But I struggled. I wouldn’t be able to locate my tailbone at the best of times, and Kawakami’s instructions to let go of any mental image of this body part and to truly feel it didn’t make it any easier. I tried to mentally scan through my nether regions, hoping for some sort of signal from the bottom of my spine, but my attention kept shifting elsewhere: the wisps of incense smoke lingering in the air, the rain tip-tapping on the shoji-paper screens on the windows.

After a while in suspended silence, a copper bell rang to mark the end of my first-ever zazen meditation. Over matcha and sweet mochi, Kawakami (whose family has been taking care of this 16th-century temple for the last 120 years) gave me a primer on Zen, a Buddhist philosophy with roots in India and China. We dove into the differences between wisdom and knowledge, and how the wordy thoughts in our head are mere metaphors for our existence. But beyond those wooly ancient wisdoms, Kawakami looked at the present. “Human culture is increasingly focused on controlling the things around us,” he said. “The pandemic taught us to simply accept—to deal with what life throws at you.”

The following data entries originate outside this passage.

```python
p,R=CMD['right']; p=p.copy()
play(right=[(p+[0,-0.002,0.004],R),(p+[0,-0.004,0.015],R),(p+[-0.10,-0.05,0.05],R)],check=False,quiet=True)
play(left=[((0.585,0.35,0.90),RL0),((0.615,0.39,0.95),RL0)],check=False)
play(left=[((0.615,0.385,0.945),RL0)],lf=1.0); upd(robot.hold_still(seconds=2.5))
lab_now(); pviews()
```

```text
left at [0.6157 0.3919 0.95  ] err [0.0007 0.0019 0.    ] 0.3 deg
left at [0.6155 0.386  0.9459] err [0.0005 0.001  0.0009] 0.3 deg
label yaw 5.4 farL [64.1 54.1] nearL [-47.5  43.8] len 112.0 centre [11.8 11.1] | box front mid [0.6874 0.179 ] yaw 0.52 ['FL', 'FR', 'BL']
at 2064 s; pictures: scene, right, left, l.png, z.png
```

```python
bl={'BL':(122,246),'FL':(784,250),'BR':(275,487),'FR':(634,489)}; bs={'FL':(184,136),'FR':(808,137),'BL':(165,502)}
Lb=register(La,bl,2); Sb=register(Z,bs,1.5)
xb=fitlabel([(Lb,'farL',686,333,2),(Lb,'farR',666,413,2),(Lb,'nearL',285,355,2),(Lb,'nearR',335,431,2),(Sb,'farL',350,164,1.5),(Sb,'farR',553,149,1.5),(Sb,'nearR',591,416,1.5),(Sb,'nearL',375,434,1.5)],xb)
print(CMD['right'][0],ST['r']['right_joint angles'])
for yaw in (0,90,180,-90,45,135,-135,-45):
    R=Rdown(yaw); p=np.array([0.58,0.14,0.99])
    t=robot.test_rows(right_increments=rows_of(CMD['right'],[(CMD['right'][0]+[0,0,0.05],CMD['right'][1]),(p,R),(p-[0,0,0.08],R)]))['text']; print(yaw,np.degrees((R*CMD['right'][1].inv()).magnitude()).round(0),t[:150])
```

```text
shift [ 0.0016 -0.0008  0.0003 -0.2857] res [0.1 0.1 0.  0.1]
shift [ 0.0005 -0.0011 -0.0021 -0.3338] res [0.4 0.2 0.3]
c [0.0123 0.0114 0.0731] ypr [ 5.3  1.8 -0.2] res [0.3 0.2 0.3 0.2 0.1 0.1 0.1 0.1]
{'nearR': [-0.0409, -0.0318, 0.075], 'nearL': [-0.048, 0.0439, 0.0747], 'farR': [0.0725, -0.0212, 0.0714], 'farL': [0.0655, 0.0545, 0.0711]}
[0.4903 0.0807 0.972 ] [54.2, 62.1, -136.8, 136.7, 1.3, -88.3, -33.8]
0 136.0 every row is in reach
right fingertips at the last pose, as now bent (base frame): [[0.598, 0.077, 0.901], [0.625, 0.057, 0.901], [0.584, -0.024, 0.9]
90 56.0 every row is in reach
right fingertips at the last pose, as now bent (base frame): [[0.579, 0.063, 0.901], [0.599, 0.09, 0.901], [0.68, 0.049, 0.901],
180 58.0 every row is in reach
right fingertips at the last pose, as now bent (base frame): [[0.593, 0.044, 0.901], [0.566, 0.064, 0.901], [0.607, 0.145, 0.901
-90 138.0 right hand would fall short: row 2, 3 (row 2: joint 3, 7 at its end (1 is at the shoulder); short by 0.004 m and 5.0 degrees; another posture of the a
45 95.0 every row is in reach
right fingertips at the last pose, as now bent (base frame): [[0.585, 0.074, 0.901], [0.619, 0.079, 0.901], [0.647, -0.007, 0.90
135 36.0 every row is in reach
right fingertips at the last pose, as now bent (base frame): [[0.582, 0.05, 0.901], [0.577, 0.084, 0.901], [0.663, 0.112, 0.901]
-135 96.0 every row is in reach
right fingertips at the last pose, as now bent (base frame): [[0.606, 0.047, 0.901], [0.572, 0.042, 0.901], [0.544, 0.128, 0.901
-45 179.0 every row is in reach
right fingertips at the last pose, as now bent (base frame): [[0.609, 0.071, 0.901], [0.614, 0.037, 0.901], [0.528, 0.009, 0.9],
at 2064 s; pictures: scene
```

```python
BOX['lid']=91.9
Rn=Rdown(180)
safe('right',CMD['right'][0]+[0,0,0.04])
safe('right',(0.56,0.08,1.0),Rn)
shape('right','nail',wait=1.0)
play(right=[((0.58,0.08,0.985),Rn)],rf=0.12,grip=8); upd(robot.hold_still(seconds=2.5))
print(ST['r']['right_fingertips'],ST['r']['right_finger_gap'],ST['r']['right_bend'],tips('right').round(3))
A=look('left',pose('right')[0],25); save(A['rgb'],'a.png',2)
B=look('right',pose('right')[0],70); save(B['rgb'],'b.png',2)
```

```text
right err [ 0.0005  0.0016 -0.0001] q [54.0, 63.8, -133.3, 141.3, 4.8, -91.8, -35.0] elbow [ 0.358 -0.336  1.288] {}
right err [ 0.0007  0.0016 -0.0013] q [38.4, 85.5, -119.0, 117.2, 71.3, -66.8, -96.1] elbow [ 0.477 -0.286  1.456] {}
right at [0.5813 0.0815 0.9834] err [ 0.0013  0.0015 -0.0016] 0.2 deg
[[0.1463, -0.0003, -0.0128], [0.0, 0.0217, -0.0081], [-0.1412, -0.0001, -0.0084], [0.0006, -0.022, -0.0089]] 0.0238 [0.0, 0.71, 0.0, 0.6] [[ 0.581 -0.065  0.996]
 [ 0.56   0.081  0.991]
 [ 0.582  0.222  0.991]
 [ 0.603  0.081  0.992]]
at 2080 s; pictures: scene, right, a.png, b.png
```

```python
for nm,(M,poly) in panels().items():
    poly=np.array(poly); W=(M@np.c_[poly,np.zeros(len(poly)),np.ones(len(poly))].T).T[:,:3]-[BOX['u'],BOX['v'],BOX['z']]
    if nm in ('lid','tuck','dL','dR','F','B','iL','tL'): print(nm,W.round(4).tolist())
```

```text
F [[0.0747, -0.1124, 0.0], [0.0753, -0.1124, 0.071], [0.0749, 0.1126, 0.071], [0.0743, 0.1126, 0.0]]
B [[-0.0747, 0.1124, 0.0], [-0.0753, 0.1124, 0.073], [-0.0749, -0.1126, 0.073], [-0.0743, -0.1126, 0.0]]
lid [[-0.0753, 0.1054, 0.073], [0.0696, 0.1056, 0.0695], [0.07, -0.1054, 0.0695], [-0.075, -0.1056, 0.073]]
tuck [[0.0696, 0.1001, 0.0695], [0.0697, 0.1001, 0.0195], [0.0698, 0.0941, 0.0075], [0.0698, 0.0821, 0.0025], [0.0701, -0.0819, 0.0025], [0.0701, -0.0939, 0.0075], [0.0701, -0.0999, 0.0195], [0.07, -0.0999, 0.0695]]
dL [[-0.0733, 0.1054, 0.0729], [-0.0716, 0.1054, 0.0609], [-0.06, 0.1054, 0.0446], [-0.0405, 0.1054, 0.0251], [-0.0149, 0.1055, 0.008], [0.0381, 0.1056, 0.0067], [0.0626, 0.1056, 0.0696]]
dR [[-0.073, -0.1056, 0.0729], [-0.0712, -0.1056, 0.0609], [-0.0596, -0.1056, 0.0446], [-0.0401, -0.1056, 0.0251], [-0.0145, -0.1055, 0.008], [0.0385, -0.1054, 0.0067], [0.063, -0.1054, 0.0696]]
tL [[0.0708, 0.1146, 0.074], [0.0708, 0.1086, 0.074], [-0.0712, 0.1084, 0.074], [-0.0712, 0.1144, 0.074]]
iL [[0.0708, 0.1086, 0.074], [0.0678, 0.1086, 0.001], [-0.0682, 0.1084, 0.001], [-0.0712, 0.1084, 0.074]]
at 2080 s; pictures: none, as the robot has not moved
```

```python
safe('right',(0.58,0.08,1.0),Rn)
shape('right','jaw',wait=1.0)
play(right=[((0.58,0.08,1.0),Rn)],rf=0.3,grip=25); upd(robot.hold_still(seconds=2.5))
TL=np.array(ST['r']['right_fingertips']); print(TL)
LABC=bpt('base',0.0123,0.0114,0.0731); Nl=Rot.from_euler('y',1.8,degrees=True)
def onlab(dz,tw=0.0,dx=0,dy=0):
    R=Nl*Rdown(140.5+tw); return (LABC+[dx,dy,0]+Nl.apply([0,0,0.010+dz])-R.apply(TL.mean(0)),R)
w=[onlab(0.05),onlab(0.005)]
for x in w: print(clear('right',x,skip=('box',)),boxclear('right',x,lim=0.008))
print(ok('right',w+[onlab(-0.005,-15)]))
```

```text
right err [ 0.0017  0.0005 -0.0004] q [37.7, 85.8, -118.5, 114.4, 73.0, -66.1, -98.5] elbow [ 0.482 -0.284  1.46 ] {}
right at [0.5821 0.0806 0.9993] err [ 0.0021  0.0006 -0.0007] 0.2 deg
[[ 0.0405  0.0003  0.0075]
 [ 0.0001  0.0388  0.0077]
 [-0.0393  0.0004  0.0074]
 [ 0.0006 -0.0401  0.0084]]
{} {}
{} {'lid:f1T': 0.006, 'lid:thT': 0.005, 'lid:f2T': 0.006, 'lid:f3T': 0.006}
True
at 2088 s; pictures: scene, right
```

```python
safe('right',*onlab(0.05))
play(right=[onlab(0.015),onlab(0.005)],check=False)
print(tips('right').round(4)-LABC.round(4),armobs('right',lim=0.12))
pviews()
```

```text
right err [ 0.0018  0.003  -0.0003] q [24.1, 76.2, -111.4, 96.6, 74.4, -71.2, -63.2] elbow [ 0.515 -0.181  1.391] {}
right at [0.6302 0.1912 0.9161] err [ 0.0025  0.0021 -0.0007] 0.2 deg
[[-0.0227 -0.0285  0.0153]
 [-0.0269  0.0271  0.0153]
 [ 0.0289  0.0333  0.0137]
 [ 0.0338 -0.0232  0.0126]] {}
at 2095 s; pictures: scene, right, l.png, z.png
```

The experience (booked via tour operator Red Savannah) was a fitting introduction to my stay at Six Senses Kyoto, which opened this April in the city’s temple-dotted Higashiyama ward. Given the brand’s affinity for sprawling resorts embedded into nature, the urban setting of its Japanese debut—a low-slung building along a busy thoroughfare, and not, like many of its five-star peers, on the forest-covered hills on the outskirts of town—took me by surprise. But from the moment I stepped into the stone-floored lobby, the din of the city had all but disappeared.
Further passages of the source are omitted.